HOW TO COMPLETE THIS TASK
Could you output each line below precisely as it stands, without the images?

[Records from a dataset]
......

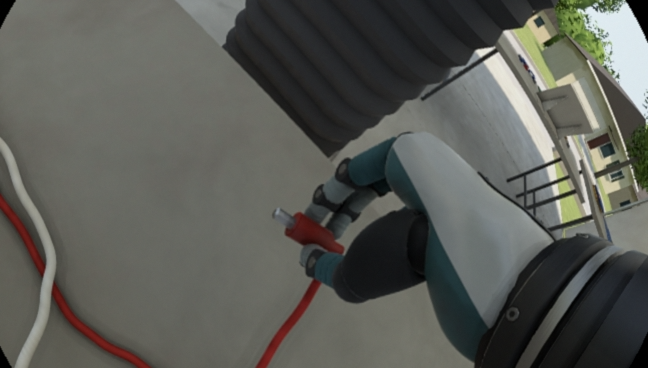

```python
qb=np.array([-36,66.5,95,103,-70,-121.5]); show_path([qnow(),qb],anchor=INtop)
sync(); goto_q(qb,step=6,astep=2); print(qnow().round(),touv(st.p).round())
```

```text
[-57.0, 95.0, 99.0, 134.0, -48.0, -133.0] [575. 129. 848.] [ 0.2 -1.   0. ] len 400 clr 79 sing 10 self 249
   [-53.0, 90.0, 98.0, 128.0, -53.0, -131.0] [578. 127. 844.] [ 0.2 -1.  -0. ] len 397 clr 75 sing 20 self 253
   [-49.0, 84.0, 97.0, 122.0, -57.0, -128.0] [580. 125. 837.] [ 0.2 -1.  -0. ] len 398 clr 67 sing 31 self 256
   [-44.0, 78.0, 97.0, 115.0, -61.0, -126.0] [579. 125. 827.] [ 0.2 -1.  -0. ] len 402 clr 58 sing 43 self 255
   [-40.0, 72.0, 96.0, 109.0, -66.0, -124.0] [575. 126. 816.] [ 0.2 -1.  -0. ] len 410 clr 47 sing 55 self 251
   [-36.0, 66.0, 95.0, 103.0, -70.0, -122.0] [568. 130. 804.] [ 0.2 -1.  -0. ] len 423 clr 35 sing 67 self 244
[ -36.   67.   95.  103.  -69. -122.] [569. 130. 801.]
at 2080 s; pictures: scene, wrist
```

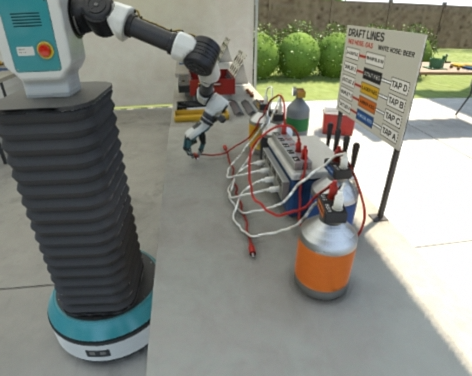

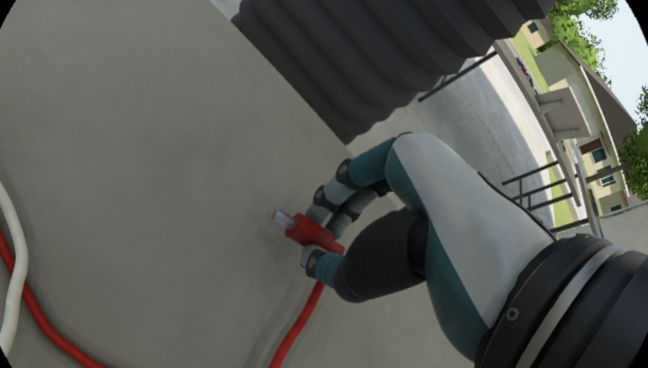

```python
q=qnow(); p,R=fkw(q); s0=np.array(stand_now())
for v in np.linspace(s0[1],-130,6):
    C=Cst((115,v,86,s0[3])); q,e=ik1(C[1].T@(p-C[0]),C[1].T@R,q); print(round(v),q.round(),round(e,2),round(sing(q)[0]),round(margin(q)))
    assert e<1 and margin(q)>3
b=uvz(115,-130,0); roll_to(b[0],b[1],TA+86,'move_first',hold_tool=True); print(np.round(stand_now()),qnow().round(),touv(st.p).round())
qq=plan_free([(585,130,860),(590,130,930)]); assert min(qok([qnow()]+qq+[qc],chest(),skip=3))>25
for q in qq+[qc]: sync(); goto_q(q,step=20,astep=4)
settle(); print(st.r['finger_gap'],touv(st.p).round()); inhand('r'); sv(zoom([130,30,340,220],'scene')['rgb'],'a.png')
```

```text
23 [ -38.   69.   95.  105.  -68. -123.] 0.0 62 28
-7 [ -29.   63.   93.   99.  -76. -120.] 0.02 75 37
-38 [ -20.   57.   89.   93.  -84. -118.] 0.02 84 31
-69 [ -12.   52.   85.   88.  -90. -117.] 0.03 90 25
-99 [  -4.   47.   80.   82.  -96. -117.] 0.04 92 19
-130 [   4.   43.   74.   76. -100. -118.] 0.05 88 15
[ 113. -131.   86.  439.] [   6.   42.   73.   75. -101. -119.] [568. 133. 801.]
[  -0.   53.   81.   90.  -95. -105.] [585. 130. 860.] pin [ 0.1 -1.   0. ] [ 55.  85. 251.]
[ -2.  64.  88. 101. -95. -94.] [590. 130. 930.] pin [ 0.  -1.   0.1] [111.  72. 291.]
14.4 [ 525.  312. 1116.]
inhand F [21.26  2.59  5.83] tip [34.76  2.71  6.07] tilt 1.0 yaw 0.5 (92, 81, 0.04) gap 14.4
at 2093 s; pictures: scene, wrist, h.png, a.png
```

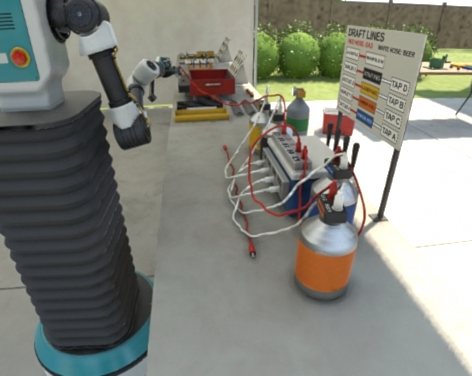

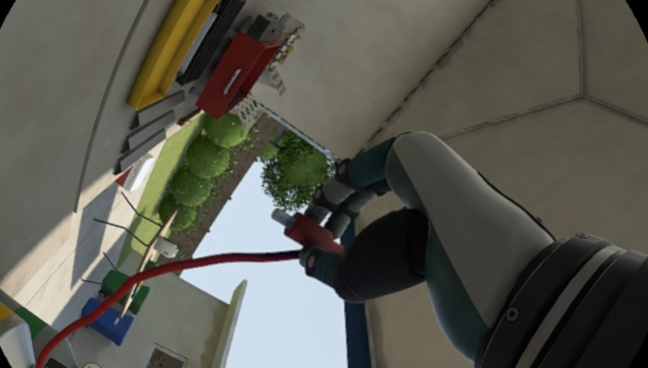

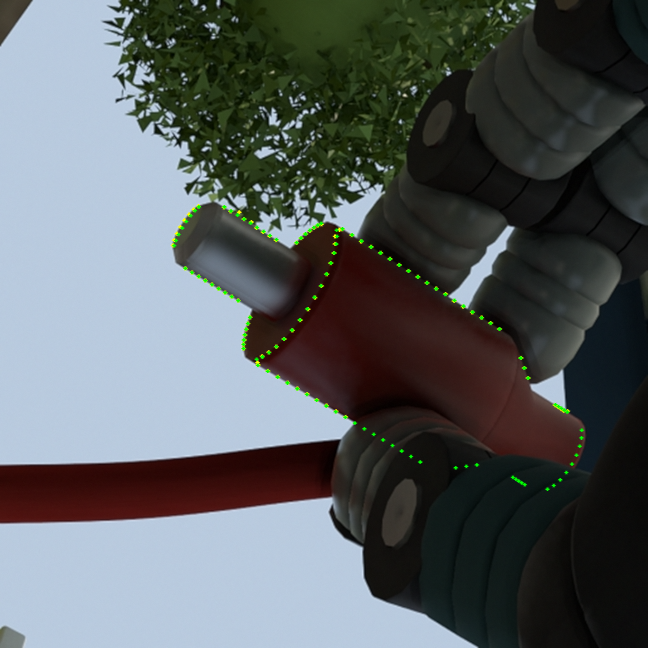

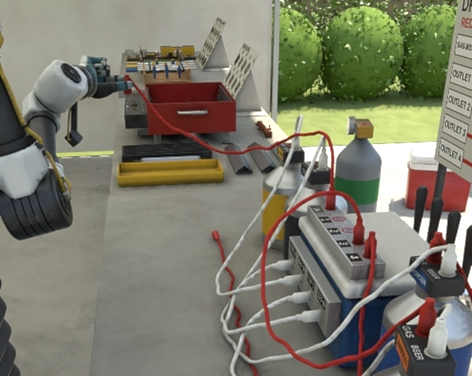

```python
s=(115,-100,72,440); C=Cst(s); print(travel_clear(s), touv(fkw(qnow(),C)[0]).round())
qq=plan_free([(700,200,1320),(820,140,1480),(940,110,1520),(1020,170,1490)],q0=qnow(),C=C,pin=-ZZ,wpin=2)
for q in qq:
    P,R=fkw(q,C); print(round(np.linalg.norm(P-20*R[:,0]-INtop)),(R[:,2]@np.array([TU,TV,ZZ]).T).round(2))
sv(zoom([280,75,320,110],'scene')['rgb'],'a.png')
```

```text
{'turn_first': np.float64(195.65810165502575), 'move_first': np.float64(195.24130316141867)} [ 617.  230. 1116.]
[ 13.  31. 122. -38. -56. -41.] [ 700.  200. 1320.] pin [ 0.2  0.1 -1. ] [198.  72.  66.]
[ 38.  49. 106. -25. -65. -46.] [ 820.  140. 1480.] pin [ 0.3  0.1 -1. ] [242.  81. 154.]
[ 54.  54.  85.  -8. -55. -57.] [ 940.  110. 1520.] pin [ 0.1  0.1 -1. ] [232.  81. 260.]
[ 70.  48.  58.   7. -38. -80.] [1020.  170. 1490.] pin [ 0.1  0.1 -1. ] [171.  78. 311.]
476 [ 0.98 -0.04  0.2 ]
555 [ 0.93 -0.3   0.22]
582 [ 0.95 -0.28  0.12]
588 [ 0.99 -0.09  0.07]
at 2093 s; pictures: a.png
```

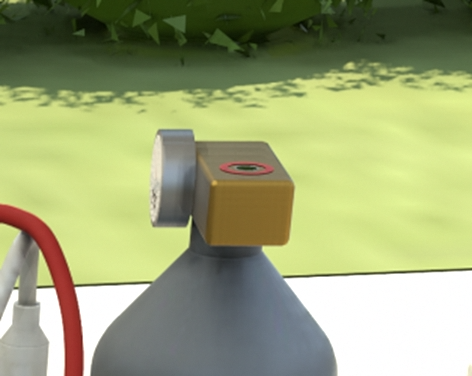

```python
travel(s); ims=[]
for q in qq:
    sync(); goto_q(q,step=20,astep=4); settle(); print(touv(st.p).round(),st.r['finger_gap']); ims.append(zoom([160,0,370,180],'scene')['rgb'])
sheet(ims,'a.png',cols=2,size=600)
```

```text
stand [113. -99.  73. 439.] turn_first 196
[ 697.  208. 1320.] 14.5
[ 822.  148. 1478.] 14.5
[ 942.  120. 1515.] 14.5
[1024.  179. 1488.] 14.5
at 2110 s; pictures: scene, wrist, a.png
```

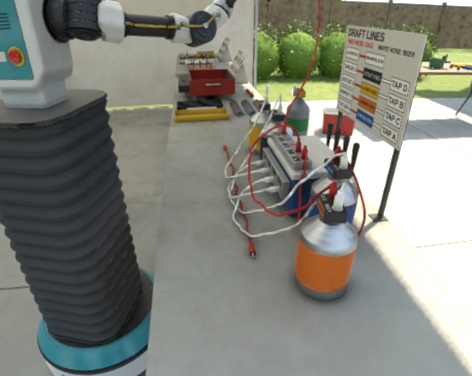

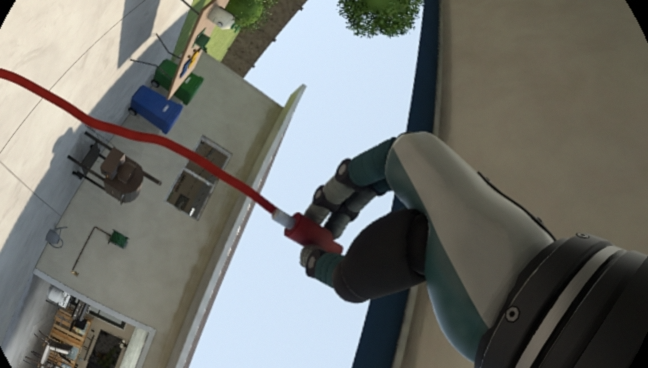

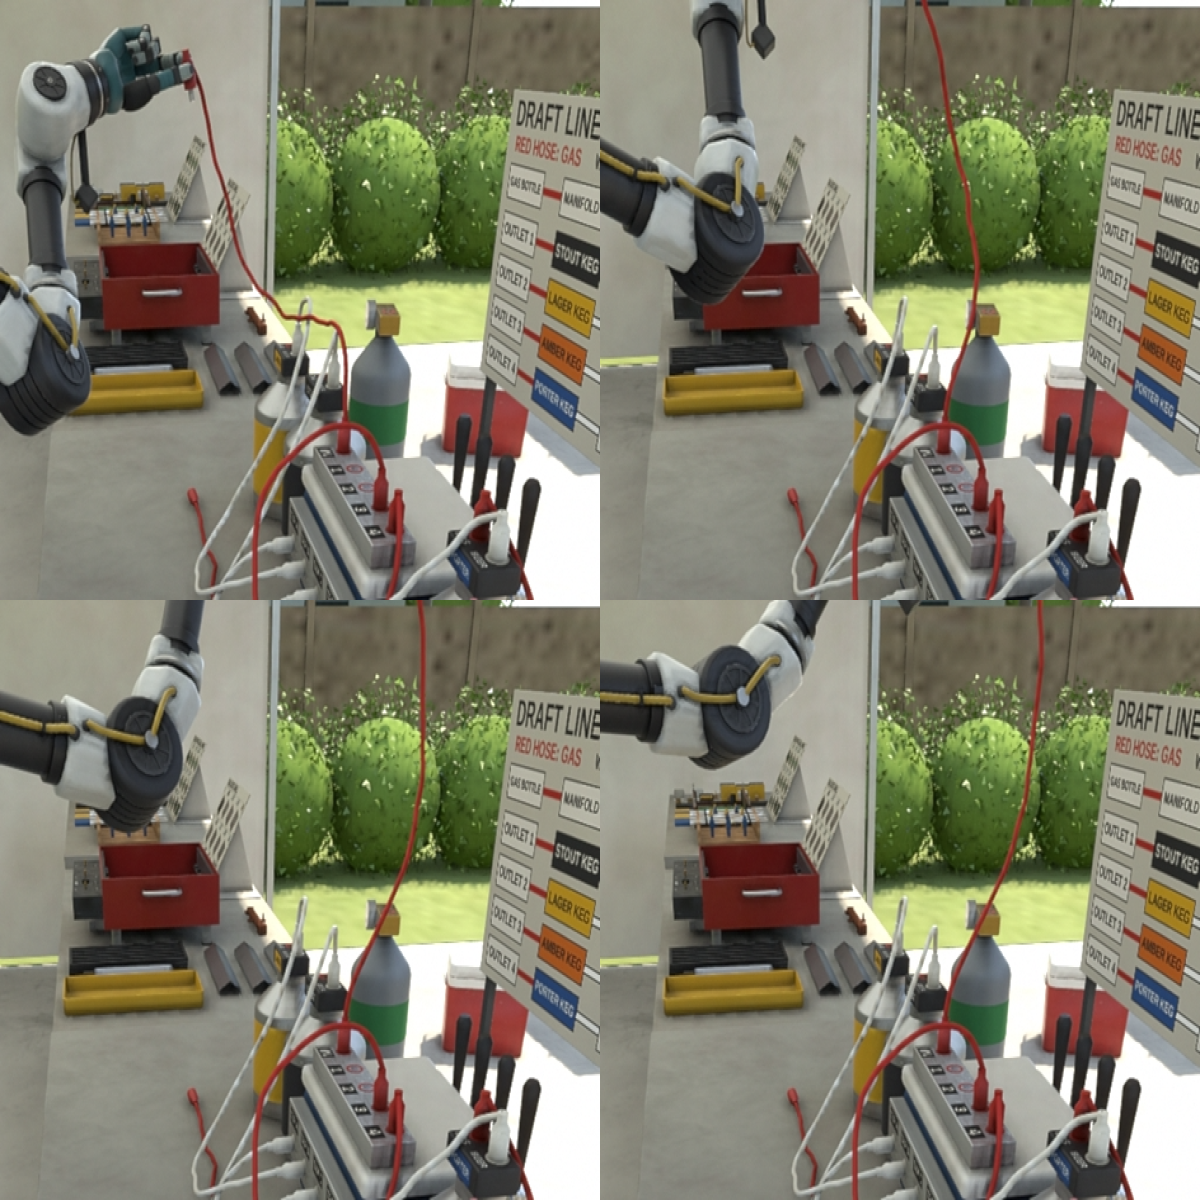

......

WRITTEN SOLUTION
```python
qb=np.array([-36,66.5,95,103,-70,-121.5]); show_path([qnow(),qb],anchor=INtop)
sync(); goto_q(qb,step=6,astep=2); print(qnow().round(),touv(st.p).round())
```

```text
[-57.0, 95.0, 99.0, 134.0, -48.0, -133.0] [575. 129. 848.] [ 0.2 -1.   0. ] len 400 clr 79 sing 10 self 249
   [-53.0, 90.0, 98.0, 128.0, -53.0, -131.0] [578. 127. 844.] [ 0.2 -1.  -0. ] len 397 clr 75 sing 20 self 253
   [-49.0, 84.0, 97.0, 122.0, -57.0, -128.0] [580. 125. 837.] [ 0.2 -1.  -0. ] len 398 clr 67 sing 31 self 256
   [-44.0, 78.0, 97.0, 115.0, -61.0, -126.0] [579. 125. 827.] [ 0.2 -1.  -0. ] len 402 clr 58 sing 43 self 255
   [-40.0, 72.0, 96.0, 109.0, -66.0, -124.0] [575. 126. 816.] [ 0.2 -1.  -0. ] len 410 clr 47 sing 55 self 251
   [-36.0, 66.0, 95.0, 103.0, -70.0, -122.0] [568. 130. 804.] [ 0.2 -1.  -0. ] len 423 clr 35 sing 67 self 244
[ -36.   67.   95.  103.  -69. -122.] [569. 130. 801.]
at 2080 s; pictures: scene, wrist
```



```python
q=qnow(); p,R=fkw(q); s0=np.array(stand_now())
for v in np.linspace(s0[1],-130,6):
    C=Cst((115,v,86,s0[3])); q,e=ik1(C[1].T@(p-C[0]),C[1].T@R,q); print(round(v),q.round(),round(e,2),round(sing(q)[0]),round(margin(q)))
    assert e<1 and margin(q)>3
b=uvz(115,-130,0); roll_to(b[0],b[1],TA+86,'move_first',hold_tool=True); print(np.round(stand_now()),qnow().round(),touv(st.p).round())
qq=plan_free([(585,130,860),(590,130,930)]); assert min(qok([qnow()]+qq+[qc],chest(),skip=3))>25
for q in qq+[qc]: sync(); goto_q(q,step=20,astep=4)
settle(); print(st.r['finger_gap'],touv(st.p).round()); inhand('r'); sv(zoom([130,30,340,220],'scene')['rgb'],'a.png')
```

```text
23 [ -38.   69.   95.  105.  -68. -123.] 0.0 62 28
-7 [ -29.   63.   93.   99.  -76. -120.] 0.02 75 37
-38 [ -20.   57.   89.   93.  -84. -118.] 0.02 84 31
-69 [ -12.   52.   85.   88.  -90. -117.] 0.03 90 25
-99 [  -4.   47.   80.   82.  -96. -117.] 0.04 92 19
-130 [   4.   43.   74.   76. -100. -118.] 0.05 88 15
[ 113. -131.   86.  439.] [   6.   42.   73.   75. -101. -119.] [568. 133. 801.]
[  -0.   53.   81.   90.  -95. -105.] [585. 130. 860.] pin [ 0.1 -1.   0. ] [ 55.  85. 251.]
[ -2.  64.  88. 101. -95. -94.] [590. 130. 930.] pin [ 0.  -1.   0.1] [111.  72. 291.]
14.4 [ 525.  312. 1116.]
inhand F [21.26  2.59  5.83] tip [34.76  2.71  6.07] tilt 1.0 yaw 0.5 (92, 81, 0.04) gap 14.4
at 2093 s; pictures: scene, wrist, h.png, a.png
```





```python
s=(115,-100,72,440); C=Cst(s); print(travel_clear(s), touv(fkw(qnow(),C)[0]).round())
qq=plan_free([(700,200,1320),(820,140,1480),(940,110,1520),(1020,170,1490)],q0=qnow(),C=C,pin=-ZZ,wpin=2)
for q in qq:
    P,R=fkw(q,C); print(round(np.linalg.norm(P-20*R[:,0]-INtop)),(R[:,2]@np.array([TU,TV,ZZ]).T).round(2))
sv(zoom([280,75,320,110],'scene')['rgb'],'a.png')
```

```text
{'turn_first': np.float64(195.65810165502575), 'move_first': np.float64(195.24130316141867)} [ 617.  230. 1116.]
[ 13.  31. 122. -38. -56. -41.] [ 700.  200. 1320.] pin [ 0.2  0.1 -1. ] [198.  72.  66.]
[ 38.  49. 106. -25. -65. -46.] [ 820.  140. 1480.] pin [ 0.3  0.1 -1. ] [242.  81. 154.]
[ 54.  54.  85.  -8. -55. -57.] [ 940.  110. 1520.] pin [ 0.1  0.1 -1. ] [232.  81. 260.]
[ 70.  48.  58.   7. -38. -80.] [1020.  170. 1490.] pin [ 0.1  0.1 -1. ] [171.  78. 311.]
476 [ 0.98 -0.04  0.2 ]
555 [ 0.93 -0.3   0.22]
582 [ 0.95 -0.28  0.12]
588 [ 0.99 -0.09  0.07]
at 2093 s; pictures: a.png
```


```python
travel(s); ims=[]
for q in qq:
    sync(); goto_q(q,step=20,astep=4); settle(); print(touv(st.p).round(),st.r['finger_gap']); ims.append(zoom([160,0,370,180],'scene')['rgb'])
sheet(ims,'a.png',cols=2,size=600)
```

```text
stand [113. -99.  73. 439.] turn_first 196
[ 697.  208. 1320.] 14.5
[ 822.  148. 1478.] 14.5
[ 942.  120. 1515.] 14.5
[1024.  179. 1488.] 14.5
at 2110 s; pictures: scene, wrist, a.png
```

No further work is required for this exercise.